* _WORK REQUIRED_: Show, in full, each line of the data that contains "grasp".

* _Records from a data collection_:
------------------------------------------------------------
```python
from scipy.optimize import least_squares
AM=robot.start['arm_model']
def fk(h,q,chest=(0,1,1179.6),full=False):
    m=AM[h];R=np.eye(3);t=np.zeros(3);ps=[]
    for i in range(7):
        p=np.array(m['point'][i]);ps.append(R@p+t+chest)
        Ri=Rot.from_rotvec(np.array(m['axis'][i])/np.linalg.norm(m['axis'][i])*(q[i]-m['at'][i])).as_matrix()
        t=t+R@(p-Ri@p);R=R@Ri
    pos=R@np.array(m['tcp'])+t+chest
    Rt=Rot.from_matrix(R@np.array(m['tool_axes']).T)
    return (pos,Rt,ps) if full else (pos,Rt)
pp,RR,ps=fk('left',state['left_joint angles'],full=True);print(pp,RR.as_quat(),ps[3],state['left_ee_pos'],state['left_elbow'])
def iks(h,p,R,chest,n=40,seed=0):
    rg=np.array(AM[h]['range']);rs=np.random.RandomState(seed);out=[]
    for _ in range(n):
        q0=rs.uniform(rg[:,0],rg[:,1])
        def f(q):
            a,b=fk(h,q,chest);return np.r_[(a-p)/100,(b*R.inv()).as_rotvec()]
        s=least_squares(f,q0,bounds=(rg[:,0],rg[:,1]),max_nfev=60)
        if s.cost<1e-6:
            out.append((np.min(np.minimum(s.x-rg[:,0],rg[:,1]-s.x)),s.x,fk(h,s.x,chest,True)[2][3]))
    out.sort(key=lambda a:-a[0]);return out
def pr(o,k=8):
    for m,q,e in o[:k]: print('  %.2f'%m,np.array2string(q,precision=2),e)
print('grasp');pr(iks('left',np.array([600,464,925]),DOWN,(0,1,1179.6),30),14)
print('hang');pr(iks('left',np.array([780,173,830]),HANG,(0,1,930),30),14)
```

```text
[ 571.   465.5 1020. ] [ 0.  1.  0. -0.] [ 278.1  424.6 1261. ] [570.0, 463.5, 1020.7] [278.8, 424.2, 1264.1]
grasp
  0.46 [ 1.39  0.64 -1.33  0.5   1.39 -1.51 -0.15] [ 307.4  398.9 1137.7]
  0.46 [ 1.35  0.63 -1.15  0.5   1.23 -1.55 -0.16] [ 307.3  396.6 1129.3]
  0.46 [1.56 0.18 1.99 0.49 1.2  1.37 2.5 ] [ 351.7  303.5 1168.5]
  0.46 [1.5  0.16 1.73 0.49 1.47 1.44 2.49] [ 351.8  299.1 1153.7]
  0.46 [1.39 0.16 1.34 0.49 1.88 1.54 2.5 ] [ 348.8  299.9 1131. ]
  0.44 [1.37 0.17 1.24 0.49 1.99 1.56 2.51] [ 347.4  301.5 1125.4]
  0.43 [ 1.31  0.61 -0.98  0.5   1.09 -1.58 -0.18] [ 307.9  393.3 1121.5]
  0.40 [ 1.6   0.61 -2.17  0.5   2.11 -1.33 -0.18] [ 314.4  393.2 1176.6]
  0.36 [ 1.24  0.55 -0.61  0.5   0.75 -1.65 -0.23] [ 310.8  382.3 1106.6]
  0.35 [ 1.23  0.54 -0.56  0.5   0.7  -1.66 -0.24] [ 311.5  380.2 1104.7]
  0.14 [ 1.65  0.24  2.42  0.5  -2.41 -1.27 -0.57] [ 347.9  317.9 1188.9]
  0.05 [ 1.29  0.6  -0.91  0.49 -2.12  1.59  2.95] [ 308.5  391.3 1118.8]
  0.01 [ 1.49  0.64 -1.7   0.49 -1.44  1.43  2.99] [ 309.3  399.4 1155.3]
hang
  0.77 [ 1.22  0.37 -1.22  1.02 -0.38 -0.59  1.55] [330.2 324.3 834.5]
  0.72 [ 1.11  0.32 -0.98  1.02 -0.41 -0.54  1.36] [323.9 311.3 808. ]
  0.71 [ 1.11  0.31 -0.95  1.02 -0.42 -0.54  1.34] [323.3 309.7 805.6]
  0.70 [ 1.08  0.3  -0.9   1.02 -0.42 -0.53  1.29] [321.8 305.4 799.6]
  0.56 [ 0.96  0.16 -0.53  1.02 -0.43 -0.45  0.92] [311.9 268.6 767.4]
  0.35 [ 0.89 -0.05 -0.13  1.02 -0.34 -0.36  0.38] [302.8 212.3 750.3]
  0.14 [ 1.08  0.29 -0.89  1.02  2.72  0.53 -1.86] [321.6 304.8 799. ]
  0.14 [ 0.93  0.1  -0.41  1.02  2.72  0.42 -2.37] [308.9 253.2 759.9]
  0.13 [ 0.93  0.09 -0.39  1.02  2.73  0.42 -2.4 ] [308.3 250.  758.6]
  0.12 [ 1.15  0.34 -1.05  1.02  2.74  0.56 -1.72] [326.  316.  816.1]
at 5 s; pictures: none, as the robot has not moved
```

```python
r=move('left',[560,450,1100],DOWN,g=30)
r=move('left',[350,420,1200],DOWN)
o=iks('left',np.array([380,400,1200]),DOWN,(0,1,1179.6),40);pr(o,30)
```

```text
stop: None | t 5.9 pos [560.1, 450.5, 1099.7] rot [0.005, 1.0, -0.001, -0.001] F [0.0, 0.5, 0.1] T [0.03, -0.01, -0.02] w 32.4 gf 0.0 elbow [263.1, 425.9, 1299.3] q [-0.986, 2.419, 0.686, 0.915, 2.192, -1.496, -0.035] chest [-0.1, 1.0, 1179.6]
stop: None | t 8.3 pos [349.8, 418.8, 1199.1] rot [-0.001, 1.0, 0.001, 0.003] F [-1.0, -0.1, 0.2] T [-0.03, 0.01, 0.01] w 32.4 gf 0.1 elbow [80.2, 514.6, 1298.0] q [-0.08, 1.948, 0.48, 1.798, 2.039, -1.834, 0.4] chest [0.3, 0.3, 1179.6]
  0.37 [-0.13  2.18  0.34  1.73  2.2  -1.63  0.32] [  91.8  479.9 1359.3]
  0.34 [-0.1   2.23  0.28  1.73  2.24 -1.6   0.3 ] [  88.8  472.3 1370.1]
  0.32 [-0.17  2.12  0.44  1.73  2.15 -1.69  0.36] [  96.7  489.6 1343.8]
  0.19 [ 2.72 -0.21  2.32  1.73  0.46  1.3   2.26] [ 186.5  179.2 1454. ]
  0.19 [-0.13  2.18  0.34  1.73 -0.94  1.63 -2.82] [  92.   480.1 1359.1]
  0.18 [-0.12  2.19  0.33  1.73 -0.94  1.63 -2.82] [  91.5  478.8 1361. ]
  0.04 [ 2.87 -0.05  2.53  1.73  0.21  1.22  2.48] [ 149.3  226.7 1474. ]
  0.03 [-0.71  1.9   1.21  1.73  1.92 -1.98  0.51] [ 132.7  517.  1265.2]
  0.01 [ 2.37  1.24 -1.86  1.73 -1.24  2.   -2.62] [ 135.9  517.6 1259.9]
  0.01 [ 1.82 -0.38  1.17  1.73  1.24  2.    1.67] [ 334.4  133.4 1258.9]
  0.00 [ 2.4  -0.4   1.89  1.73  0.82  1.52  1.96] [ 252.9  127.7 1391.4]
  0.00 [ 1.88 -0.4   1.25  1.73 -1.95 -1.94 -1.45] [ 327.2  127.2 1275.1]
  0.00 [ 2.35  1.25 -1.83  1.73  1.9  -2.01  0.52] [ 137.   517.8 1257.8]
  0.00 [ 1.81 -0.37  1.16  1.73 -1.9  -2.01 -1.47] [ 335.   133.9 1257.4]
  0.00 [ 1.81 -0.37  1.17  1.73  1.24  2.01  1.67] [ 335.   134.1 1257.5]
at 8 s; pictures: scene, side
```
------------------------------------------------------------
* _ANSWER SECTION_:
print('grasp');pr(iks('left',np.array([600,464,925]),DOWN,(0,1,1179.6),30),14)
grasp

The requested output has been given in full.